Antonio Achille, CEO of the Group, added: “The persistent challenges that have characterized the last 18 months of the global economy require us to streamline our cost structure while continuing investing in our growth platform.

“At the same time, we are committed not to decelerate from those investments needed to bring our growth to the next level and to enhance our marginality. These investments are primarily concentrated in two areas: Retail expansion and Improvement of our Operations. During the first 9 months of 2023, we invested €10.6 million, of which €4.2 million in retail and €6.4 million in the operations.

“On the industrial front, we invested to continue executing the ‘industry 4.0’ project and to respect our long-term commitment with the local public institutions to enhance the quality of our industrial operations in Italy.

“We continue to take decisive actions to ensure that our operating model becomes more agile and structurally more competitive. Since 2021, we have successfully reduced our headcount by 649 units, and we plan to continue on this direction throughout 2024 to make our organization more agile and more responsive to the new market context.

“On the retail front, in the first 9 months of 2023, we opened nearly 1,900,000 sqf of retail capacity. We inaugurated 5 Natuzzi Italia flagship stores in the US: San Diego, Miami, Manhasset, Houston and Atlanta. In addition, we opened a new Natuzzi Editions DOS in Frisco managed in Joint Venture with a local partner. We also opened 45 franchise stores, of which 26 located in China.

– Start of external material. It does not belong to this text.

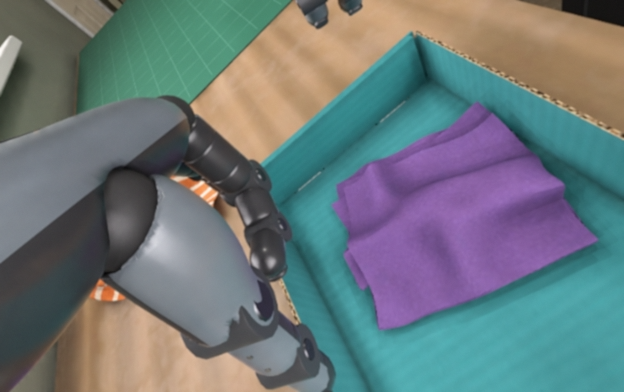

“In our ongoing pursuit to enhance corporate retail excellence competences, we have initiated a collaboration with Brian Waidelich, formerly a key member of the Senior retail team at Mitchell Gold + Bob Williams, where he spent over 18 years. We are confident that Brian’s extensive experience in retail will be instrumental in accelerating the impact of the newly established Global Retail Division on our retail teams worldwide.

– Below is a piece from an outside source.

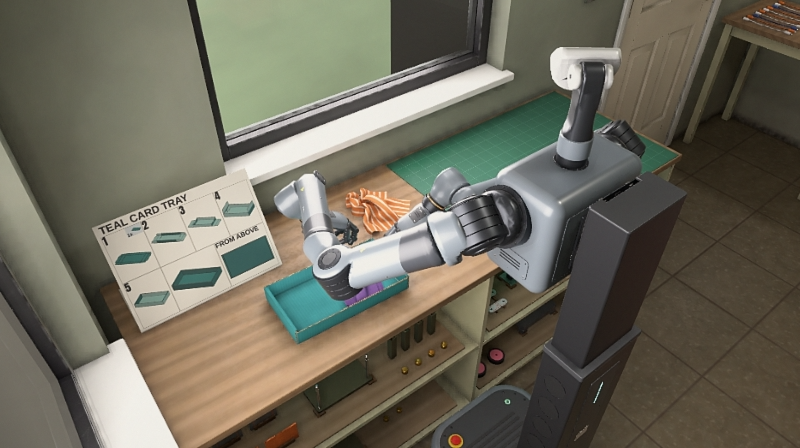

“We are actively engaged in the process to accelerate the sales of our non-strategic assets, the most relevant being our iconic building located in High Point, North Carolina, of 1,210,000 sqf, strategically located at the centre of the district that, twice a year, hosts the largest furniture market show in the US.

“The proceedings from these potential divestures, in case they materialize, will be strategically directed to accelerate our retail expansion, focusing on North America, and to support our restructuring, particularly in Italy.

“The 3Q results reflect a significant impact on our business due to the unfavourable consumer dynamics observed in all key regions where we operate. In comparing 3Q revenue to the same period in 2022, however, it is crucial to note that 3Q 2022 results were boosted by the reduction of the backlog of written orders, related to the pandemic demand spike, which amounted to €28.3 million in the quarter.

“Despite the challenges from lower sales, our gross margin in the first nine months of 2023 showed improvement compared to the first nine months of the previous year, also thanks to the efforts of our supply-chain and industrial team in addition to a more structured price discipline which is now part of the Company’s commercial approach. This has allowed our industrial margin to be more resilient, notwithstanding the significant decline in sales.

“The primary contributor to the Group’s overall operating loss stems from the decline in revenue for the quarter. The current business environment markedly differs from the previous year, which experienced a surge in demand following the pandemic. Consequently, we did not deliver enough revenue to break-even. We are working to both sustain top-line with a set of specific actions by each geography and to continue reducing our break-even point, by finding new sources of efficiency through a more agile industrial footprint.

“As the duration and intensity of the furniture industry’s current weakness remain uncertain, it becomes paramount, as we approach 2024, to focus our efforts on tightening cost control and increasing financial discipline to ensure that we can navigate this challenging business climate with resilience.”